El gas natural y, sobre todo, el lignito deberán salir aceleradamente de la matriz eléctrica para reducir la aún pesada carga de las emisiones. El parque automovilístico de los Veintisiete pronto irá a pilas: en dos mil treinta y cinco ya no se van a poder vender turismos de combustión. Todos los procesos que se puedan electrizar, van a dejar de digerir calorías para ingerir electrones. Y, por más que la eficacia y el desacoplamiento entre desarrollo económico y consumo energético puedan mitigar esta tendencia, el continente precisará considerablemente más teravatios hora para cubrir sus necesidades.
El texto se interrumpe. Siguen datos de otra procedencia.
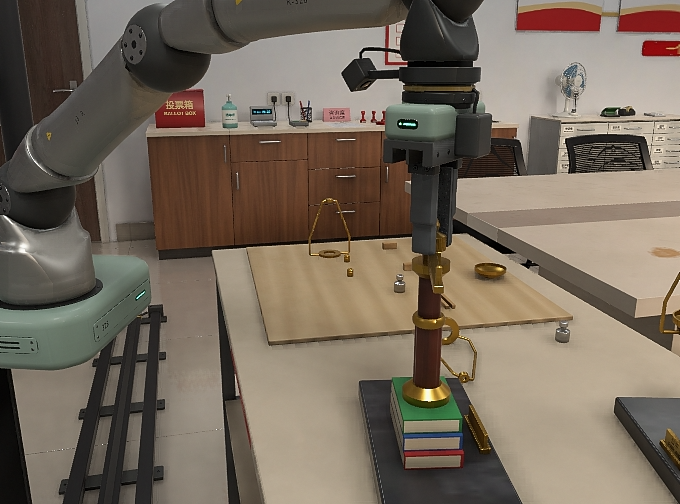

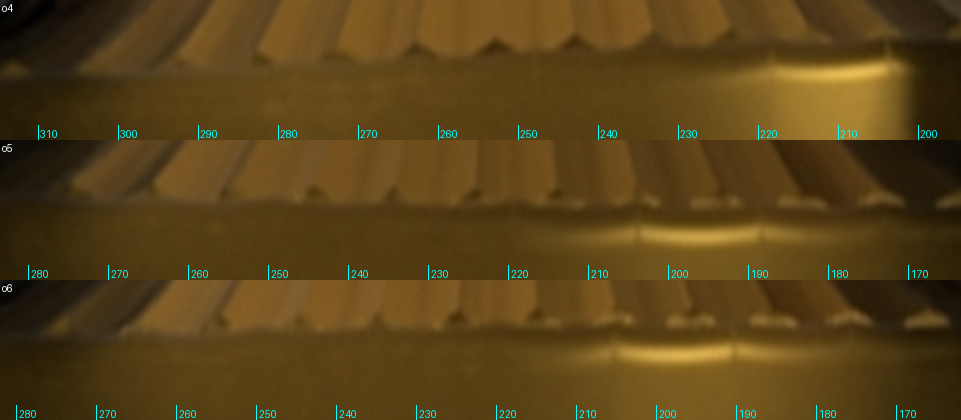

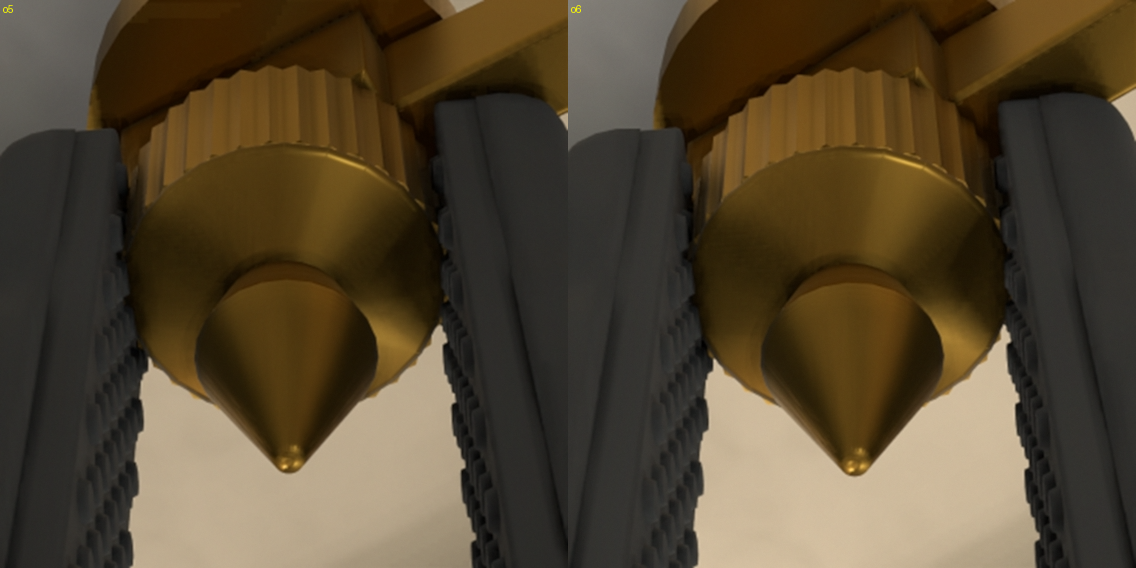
La salida a ese aparente laberinto está en el sol de la península Ibérica y en el viento del mar del Norte.

Dinamarca se adelanta al futuro con dos islas energéticas

Todo el plan para nutrir de energía al Viejo Continente desde el mar del Norte tiene un poderoso retrogusto futurista. Ese aroma, no obstante, toma un viso singular en un punto: el de la creación de islas energéticas. Discretamente, en plena pandemia, cuando el virus monopolizaba la atención de todo el planeta, el Parlamento danés aprobó la creación de dos islas energéticas desde las que evacuar la energía generada por los parques eólicos marinos. Fue prácticamente a la búlgara, con menos de doce de votos en contra sobre un total de 179: acá sí hay cuestiones de Estado, y esta es una de ellas. Si nada se tuerce, los dos asentamientos energéticos comenzarán a ser realidad a fines de esta década.
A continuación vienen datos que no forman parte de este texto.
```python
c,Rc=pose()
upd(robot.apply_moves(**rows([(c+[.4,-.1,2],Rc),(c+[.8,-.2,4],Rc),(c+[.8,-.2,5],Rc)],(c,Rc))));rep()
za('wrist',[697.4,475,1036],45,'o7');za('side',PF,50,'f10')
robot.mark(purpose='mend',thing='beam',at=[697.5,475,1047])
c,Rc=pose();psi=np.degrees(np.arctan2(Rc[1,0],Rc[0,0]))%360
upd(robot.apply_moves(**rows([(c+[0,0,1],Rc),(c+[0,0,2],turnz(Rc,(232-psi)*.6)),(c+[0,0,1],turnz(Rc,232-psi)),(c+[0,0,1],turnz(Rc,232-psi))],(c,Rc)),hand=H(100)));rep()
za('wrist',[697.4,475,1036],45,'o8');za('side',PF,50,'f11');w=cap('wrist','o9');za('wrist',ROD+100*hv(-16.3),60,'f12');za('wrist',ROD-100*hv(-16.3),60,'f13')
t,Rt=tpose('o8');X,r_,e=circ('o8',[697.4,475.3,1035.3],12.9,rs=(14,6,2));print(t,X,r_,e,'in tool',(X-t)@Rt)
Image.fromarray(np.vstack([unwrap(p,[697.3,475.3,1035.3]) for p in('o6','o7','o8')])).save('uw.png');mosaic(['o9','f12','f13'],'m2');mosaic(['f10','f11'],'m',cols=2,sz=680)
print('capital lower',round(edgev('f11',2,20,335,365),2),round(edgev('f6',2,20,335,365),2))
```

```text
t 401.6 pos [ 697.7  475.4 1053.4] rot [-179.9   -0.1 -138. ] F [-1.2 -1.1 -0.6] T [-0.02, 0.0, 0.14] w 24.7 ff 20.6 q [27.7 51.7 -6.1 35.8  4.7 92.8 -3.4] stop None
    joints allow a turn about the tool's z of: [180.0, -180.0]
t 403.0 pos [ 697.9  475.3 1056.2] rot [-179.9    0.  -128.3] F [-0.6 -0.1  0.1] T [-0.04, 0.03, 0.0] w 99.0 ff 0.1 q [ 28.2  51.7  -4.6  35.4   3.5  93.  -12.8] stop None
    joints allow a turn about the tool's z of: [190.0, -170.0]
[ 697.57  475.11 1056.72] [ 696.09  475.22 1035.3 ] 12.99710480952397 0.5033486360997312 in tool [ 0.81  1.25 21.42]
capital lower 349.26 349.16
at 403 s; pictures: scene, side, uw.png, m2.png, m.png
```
El primero de ellos se asentará sobre la isla natural de Bornholm (cuarenta.000 habitantes), en el mar Báltico, y dejará dar salida de forma eficaz a toda la producción de los aerogeneradores en dirección al resto de Dinamarca y, asimismo, a las costas alemanas bañadas por esas aguas. La segunda es aún más ambiciosa: se trata de crear una isla artificial de la nada, unos cien quilómetros al oeste de la península de Jutlandia, en pleno mar del Norte. El diseño de esta última es aún una incógnita, mas fuentes próximas al proyecto deslizan que lo más probable es que se edifique a imagen y similitud de las plataformas petrolíferas actuales: mucho metal y pragmatismo por encima de todo. “No será de arena fina: su objetivo será transportar energía de forma eficiente”, apuntan.

A corto plazo, ambas islas centralizarán los centenares de kilómetros de cable desde los parques eólicos en alta mar para luego evacuarlo en una sola línea hacia su destino. A largo, ya en la década de 2030, deberían incluso albergar electrolizadores para generar hidrógeno verde y combustibles verdes in situ. “Su lógica radica, sobre todo, en reducir la distancia entre los aerogeneradores y la costa danesa”, afirma a Forbes Hispano Hanne Storm Edlefsen, vicepresidenta del gestor de la red eléctrica danesa, Energinet, de titularidad 100% pública. “Cuanto más lejos están y más potencia instalada hay, más sentido tiene. La idea encaja perfectamente en nuestra ambición de convertir a Dinamarca en uno de los grandes hubs energéticos de Europa: tenemos mucho viento, y eso nos permitirá generar electricidad muy barata”.

Aunque pioneras, las danesas no serán las únicas islas energéticas en Europa. Alemania —que participa en la financiación del proyecto de su vecina del norte, sabedora de que será uno de sus principales beneficiarios— también tiene planes en el mismo sentido. Igual que Países Bajos y Bélgica. La meta, dicen, sería encadenar todas y cada una ellas con un entramado de cables que operaría como una suerte de interconexión paralela a cientos quilómetros de la costa y que facilitaría —mucho— el trasiego bidireccional de electrones. “Cuanto más interconectados estemos, mejor para todos: menores precios pagarán los consumidores y más generación renovable podremos integrar”, cierra Edlefsen. Bien lo saben —para mal— España y Portugal, dos países eternamente desenganchados del resto del continente en el plano energético.